A company should classify its customers another way. The first group consists of the Most Profitable Customers (MPCs), who deserve the most current attention. The second group are the Most Growable Customers (MGCs), who deserve the most long-run attention. The third group are the Most Vulnerable Customers (MVCs), who require early intervention to prevent their defection.

Not all customers, however, should be kept. There is a fourth category called Most Troubling Customers (MTCs). Either they are unprofitable or the profits are too low to cover their nuisance value. Some should be “fired.”

But before firing them, give them a chance to reform. Raise their fees and/or reduce their service. If they stay, they are now profitable. If they leave, they will bleed your competitors.

Some customers are profitable but tough. They can be a blessing. If you can figure out how to satisfy your toughest customers, it will be easy to satisfy the rest.

Pay attention to customer complaints. Never underestimate the power of an irate customer to damage your reputation. Reputations are hard to build and easy to lose. IBM calls receiving complaints a joy. Customers who complain are the company’s best friends. A complaint alerts the company to a problem that is probably losing customers and hopefully can be fixed.

Customer Satisfaction

Most companies pay more attention to their market share than to their customers’ satisfaction. This is a mistake. Market share is a backward looking metric; customer satisfaction is a forward-looking metric. If customer satisfaction starts slipping, then market share erosion will soon follow.

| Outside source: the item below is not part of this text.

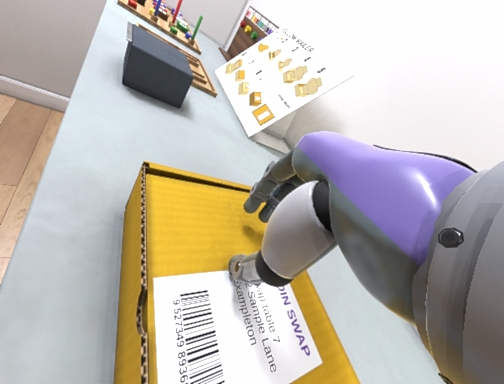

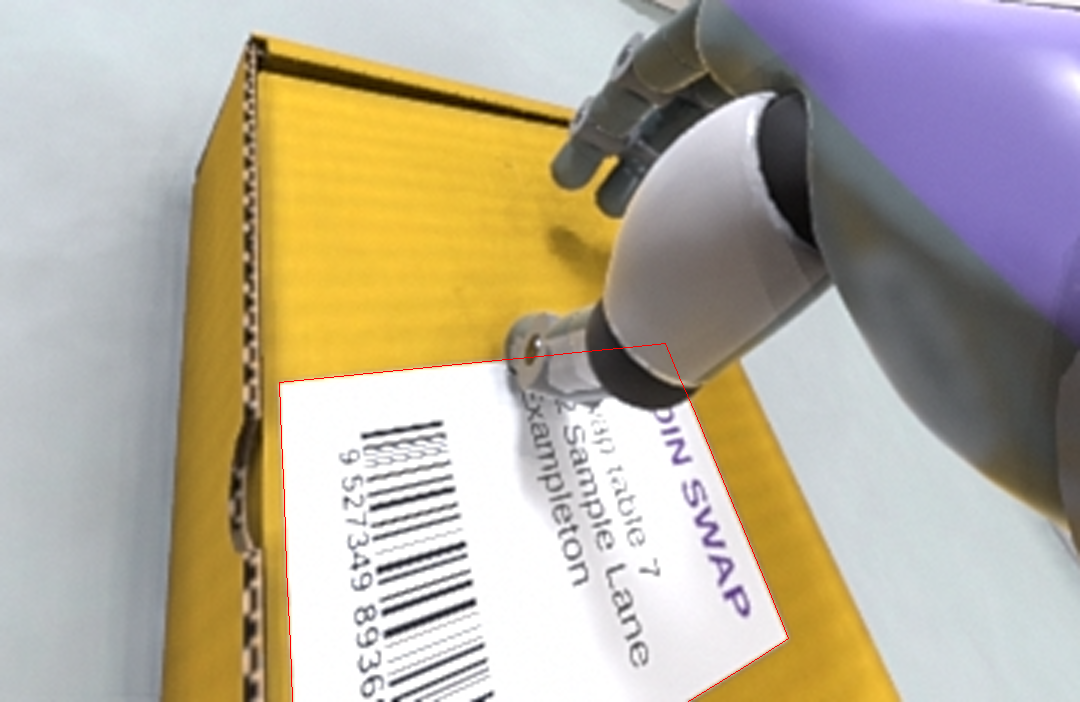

Companies need to monitor and improve the level of customer satisfaction. The higher the customer satisfaction, the higher the retention. Here are four facts:
  1. Acquiring new customers can cost 5 to 10 times more than the costs involved in satisfying and retaining current customers.
  2. The average company loses between 10 and 30 percent of its customers each year.
  3. A 5 percent reduction in the customer defection rate can increase profits by 25 to 85 percent, depending on the industry.
  4. The customer profit rate tends to increase over the life of the retained customer.

One company bragged that 80 percent of its customers are satisfied or highly satisfied. This sounded pretty good until it learned that its leading competitor attained a 90 percent customer satisfaction score. The company was further dismayed to learn that this competitor was aiming for a 95 percent satisfaction score.

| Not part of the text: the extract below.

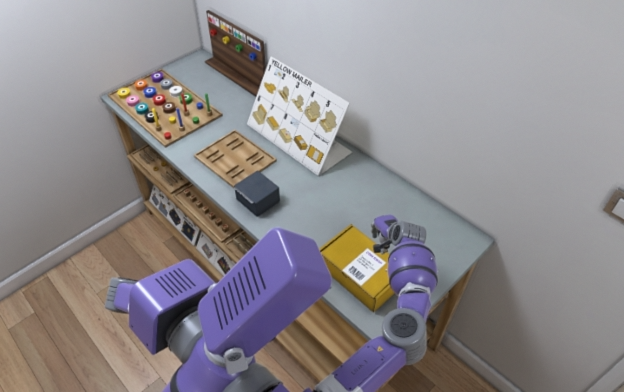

Companies that achieve a high satisfaction score should advertise it. J. D. Powers gave the Honda Accord the number one rating in customer satisfaction for several years, and this helped sell more Accords.

Dell achieved the highest satisfaction ratings for its computer service and advertised this in its ads, giving prospects confidence that they could trust ordering a computer sight unseen from Dell.

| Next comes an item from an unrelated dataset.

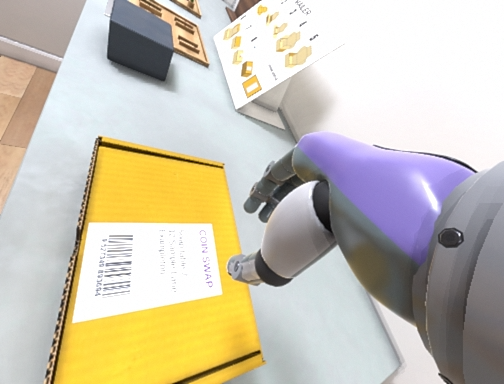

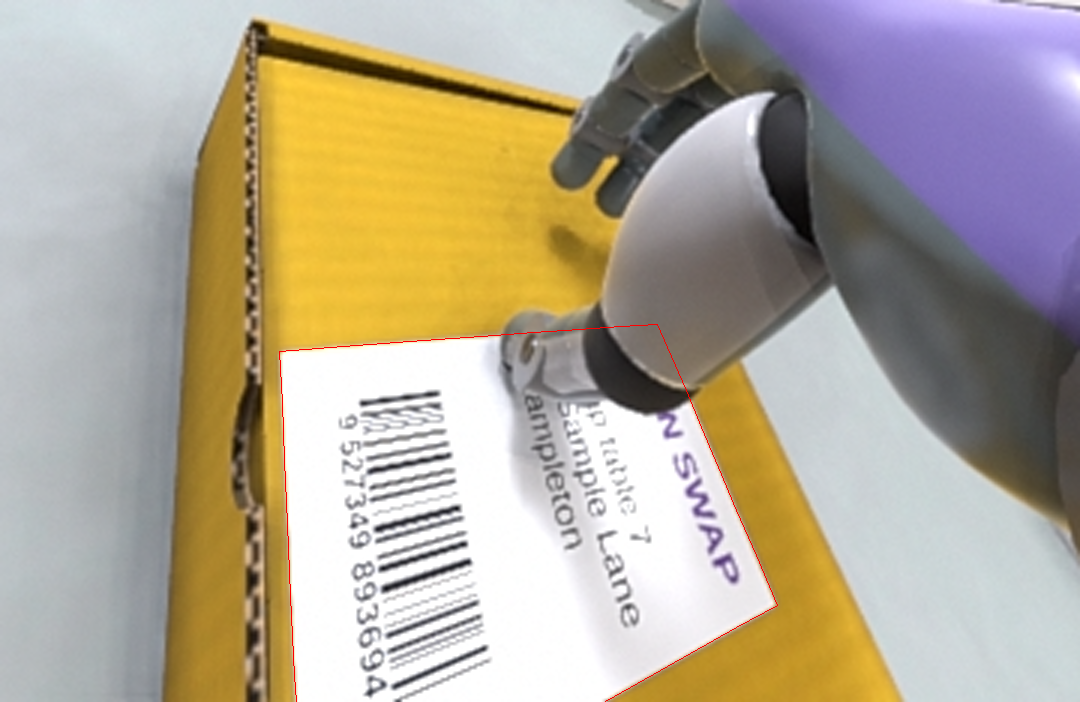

The importance of aiming for high customer satisfaction is underscored in company ads. Honda says: “One reason our customers are so satisfied is that we aren’t.” Cigna advertises, “We’ll never be 100% satisfied until you are, too.”

But don’t make too big a claim. Holiday Inns ran a campaign a few years ago that promised “No Surprises.” Guest complaints were so high that the slogan “No Surprises” was mocked, and Holiday Inn quickly canceled this slogan.

Customer satisfaction is a necessary but not sufficient goal. Customer satisfaction only weakly predicts customer retention in highly competitive markets. Companies regularly lose some percentage of their satisfied customers.

Companies need to focus on customer retention. But even retention can be misleading, as when it is based on habit or an absence of alternative suppliers. A company needs to aim for a high level of customer loyalty or commitment. Loyal packaged goods customers, for example, generally pay 7 percent to 10 percent more than nonloyal customers.

The company should therefore aim to delight customers, not simply satisfy them. Top companies aim to exceed customer expectations and leave a smile on customers’ faces. But if they succeed, this becomes the norm.

How can a company continue to exceed expectations after these expectations become very high? How many more surprises and delights can a company create? Interesting question!